Hi Hutan, Thanks for all your recaps I appreciate your insights. I do feel very confident in the overall 'cause and effect' relationship these environmental exposures and ME/CFS, but the exact mechanism of how this leads to a disease state has yet to be elucidated. So what I tried to do with this video is really a thought experiment, in other words "if we assume this relationship is true, what aspects of physiology are effected and where could we find proof of this pathology?". So it is meant to encourage other scientists to study this subject and give them leads for studies that could be successful.

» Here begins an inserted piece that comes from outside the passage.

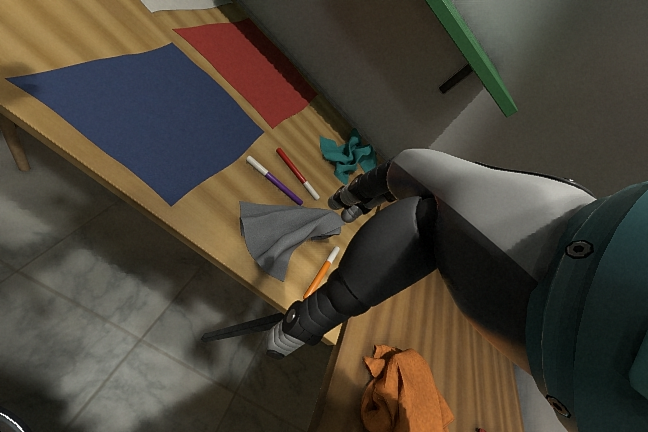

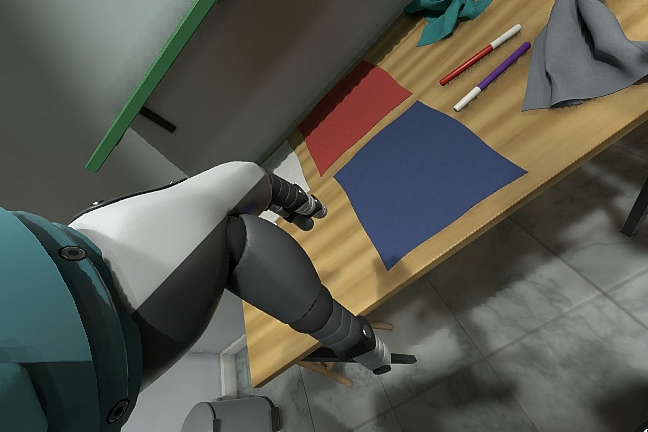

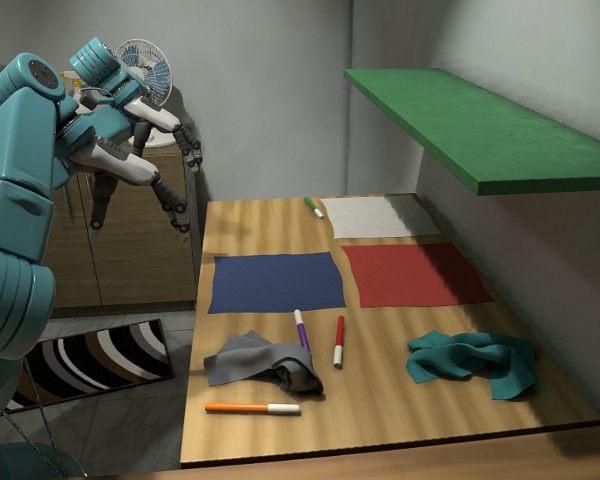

From experience I know that VOC exposure leads to burning sensations in this area of the sternum and a feeling of 'flattening' of the chest. So in this thought experiment, I relate back to the chest CT scan and ask the question, "is the abnormally small space underneath the sternum evidence of this impact from VOCS?". I think that it could be and it makes sense regarding symptomology. The mechanism of which this compression is occurring is not clear. It could be from just an abundance of apoptosis in that general tissue space. It could also be that this VOC exposure causes junction proteins to separate, and this barrier separation leads to tissue fragility, which leads to compression. It could be multiple things happening at the same time. But the pressure now is put on other researchers who have a large patient population that can look at CT scans, with an idea of what they are looking for, to confirm this. Then a histological analysis will be needed to confirm how the compression is occurring and what cells/structures are affected.

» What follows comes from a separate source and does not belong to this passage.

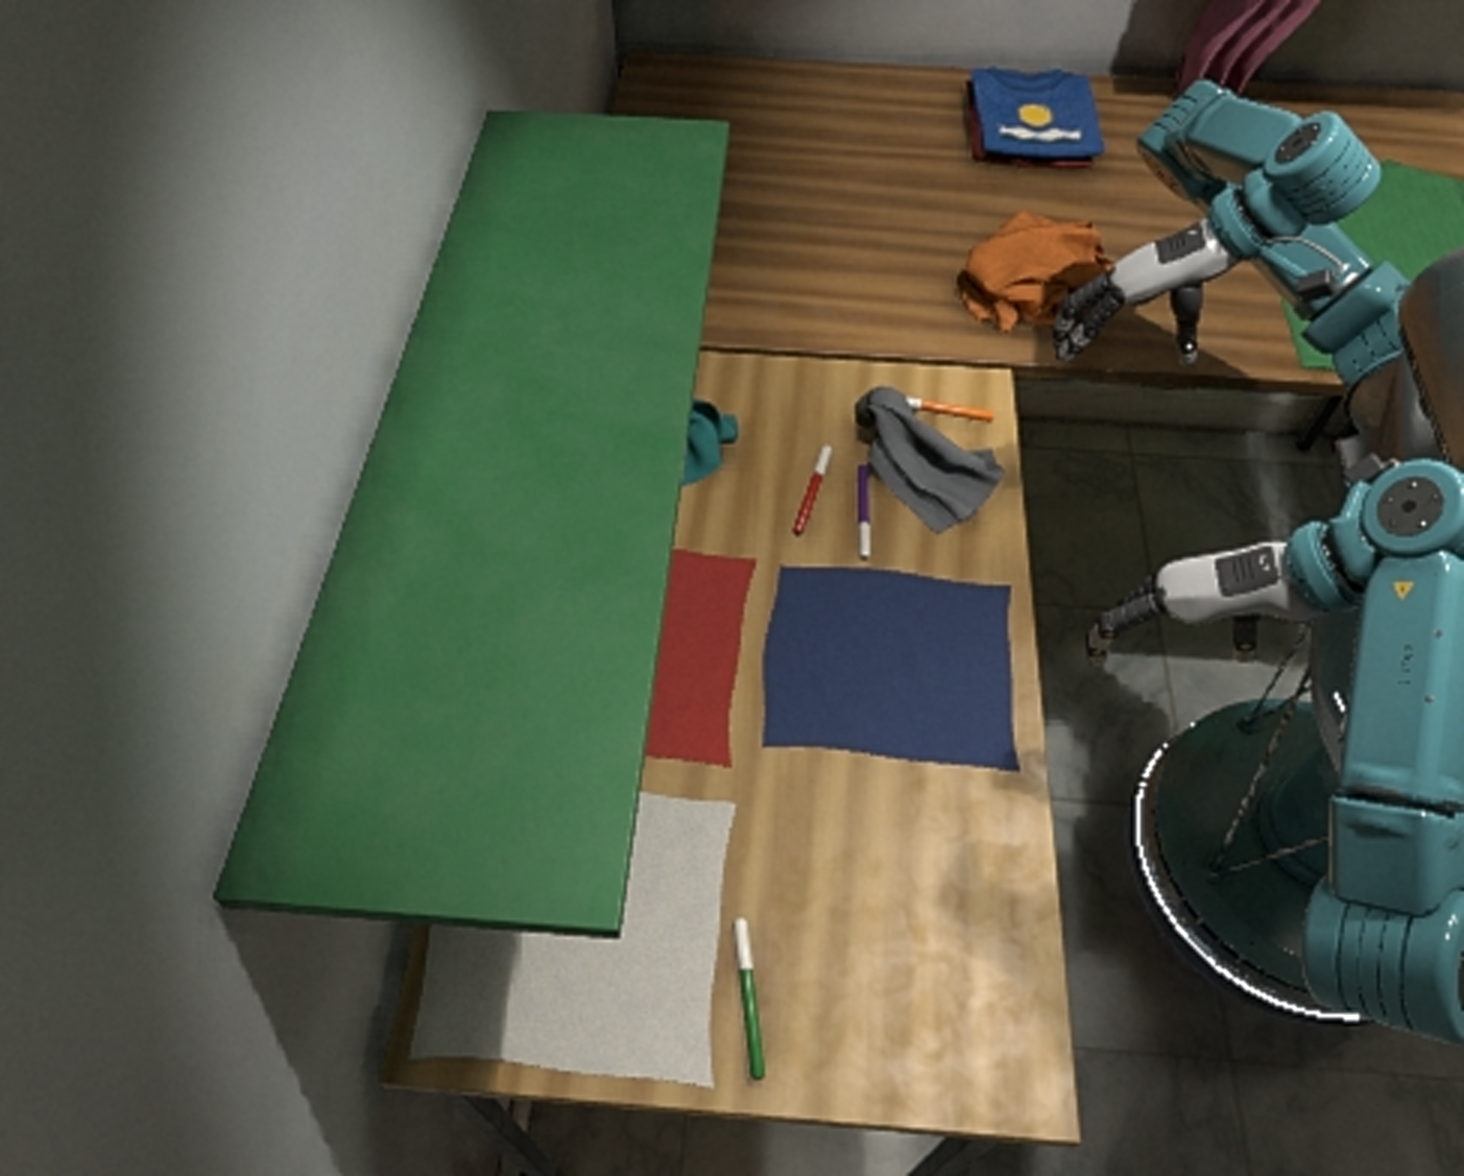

I don't think this chest compression in of itself is enough to cause ME/CFS. In individuals that have more pronounced cases, something like thoracic outlet syndrome may be suspected. However, it then becomes a contributor to pathology. If there is chest compression, this may limit blood/lymphatic flow, which would exacerbate other disease states. So then it becomes a therapeutic target; ie if you could surgically or otherwise undo this chest compression, this may improve symptoms elsewhere in the body.

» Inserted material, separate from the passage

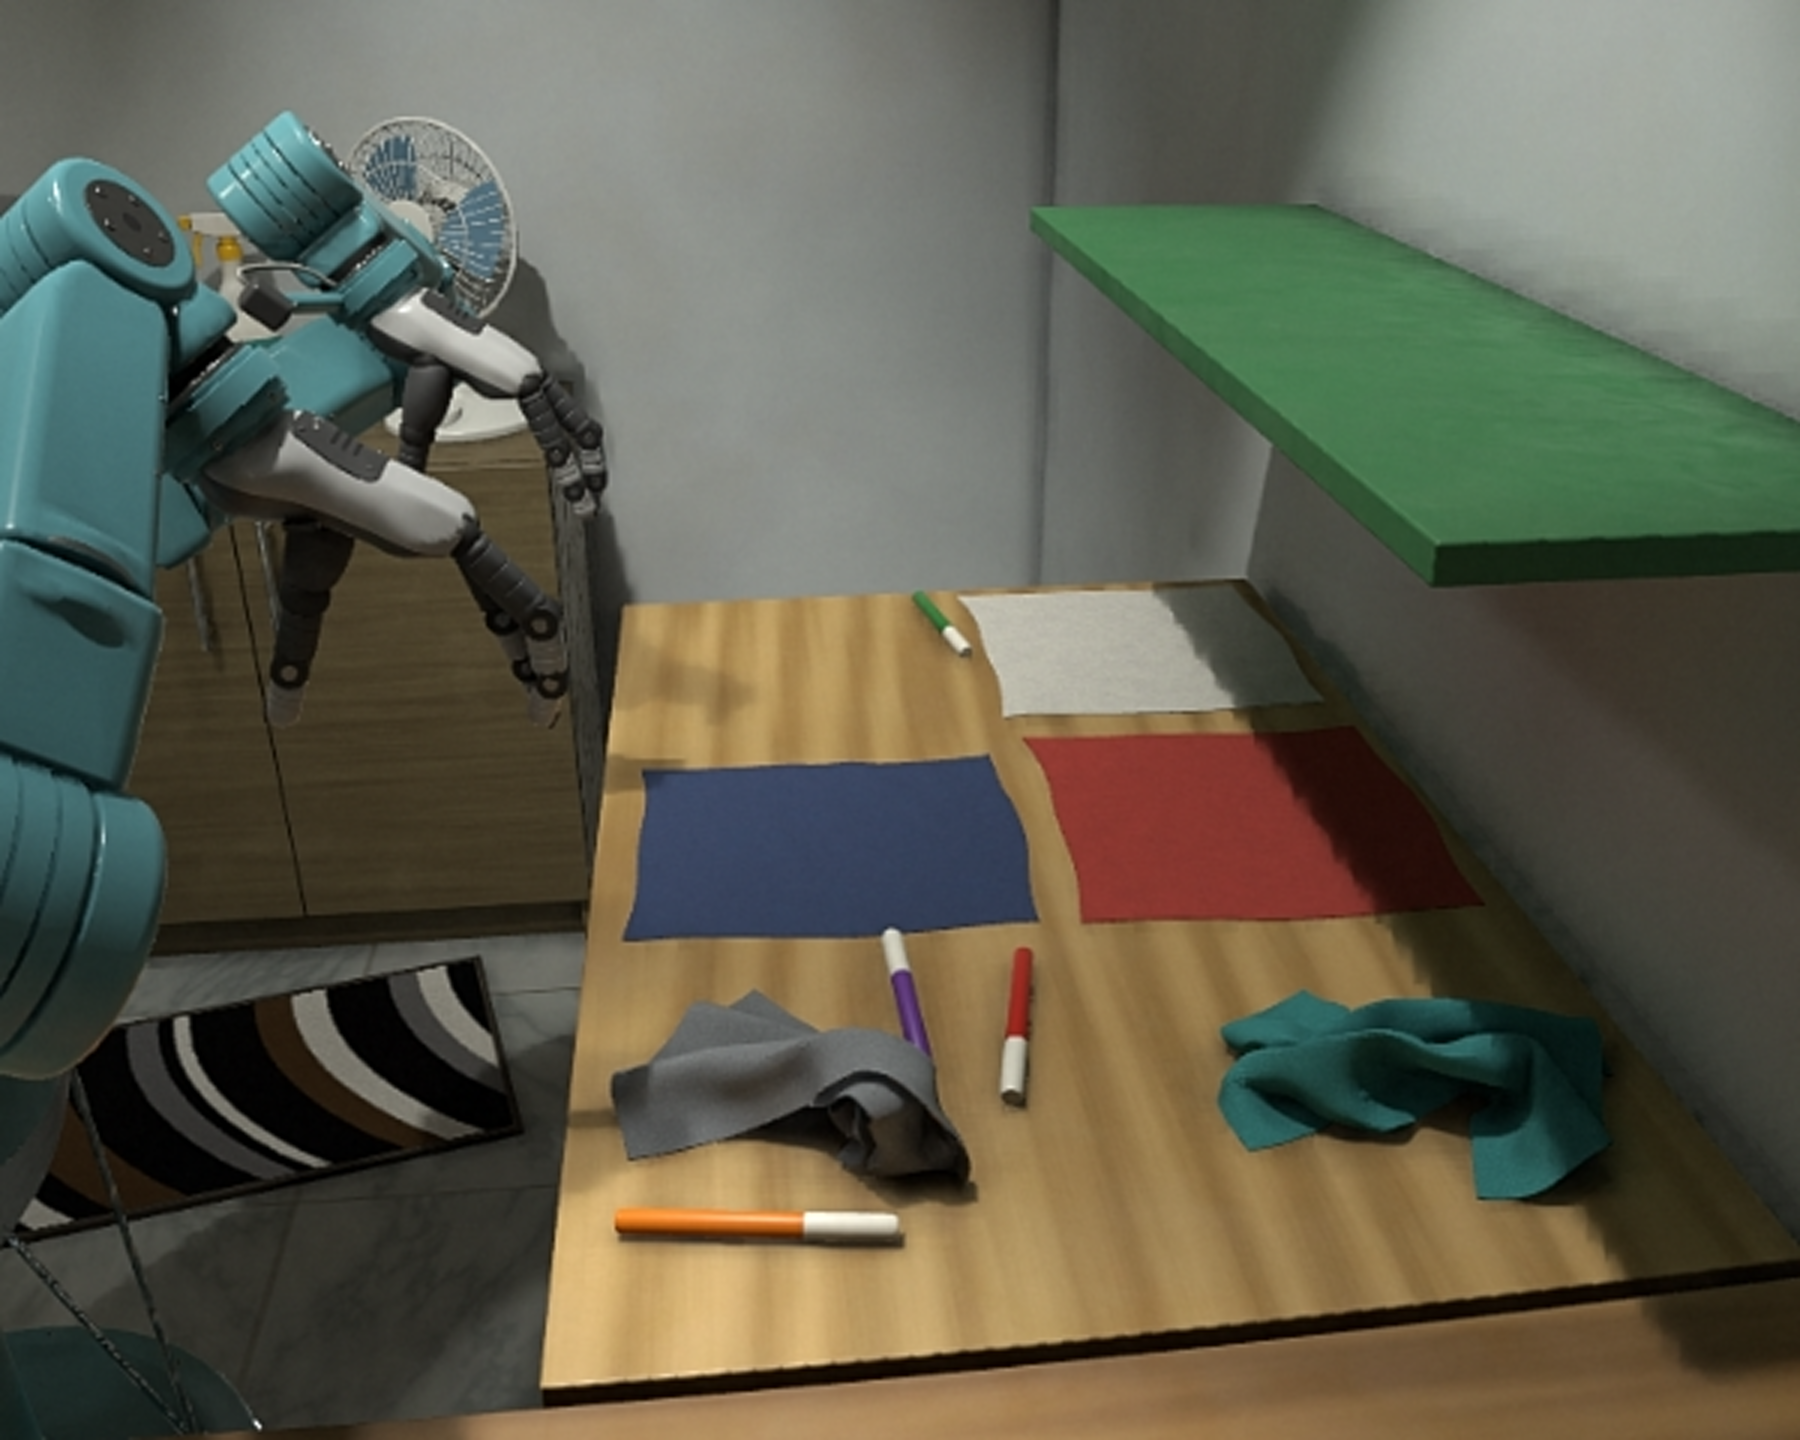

Regarding the Cell Trend autoantibodies: the proposal for the antibodies being a 'marker of gut permeability' is not my own theory. This was proposed by Sfera in his 2021 paper, "Endothelial senescence and Chronic Fatigue Syndrome, a COVID-19 Based Hypothesis". Here, he makes the case for barrier problems being implicated in ME/CFS (although he only focused on endothelial barrier). But he made the proposal that those adrenergic antibodies are a sign of leaking bacterial antigens. I only repeat this proposal because I haven't heard anyone else bring it up and I think it's a good idea that fits in well with the theory I proposed. But regarding your comment that "the next step is determining that these antibodies are elevated more in ME/CFS than controls". I believe that has been proven, but even if it hasn't that's not necessarily the case. It may still be a marker for barrier permeability that occurs in a healthy person, but without specific exposures reaching above a certain threshold, that person doesn't transition into the ME/CFS disease state (as I said, barrier permeability is only 1 step). Or depending on other genetic (etc) factors, that person may end up with cancer or allergies or something different. This idea is also supported by the treatment histogram showed at the end, where (albiet the n value for this was small) the top reported treatment option was Larazotide Acetate, which is an anti-zonulin (regulator of barrier permeability).
Endothelial Senescence and Chronic Fatigue Syndrome, a COVID-19 Based Hypothesis
Endothelial Senescence and Chronic Fatigue Syndrome, a COVID-19 Based Hypothesis

 

I haven't dug deeply into this, but might be relevant:

Molecular mechanisms underpinning laser printer
and photocopier induced symptoms, including
chronic fatigue syndrome and respiratory
tract hyperresponsiveness: pharmacological
treatment with Cinnamon and Hydrogen, 2014

Worth noting that Conflict of Interest says that the author sells the treatment they are discussing.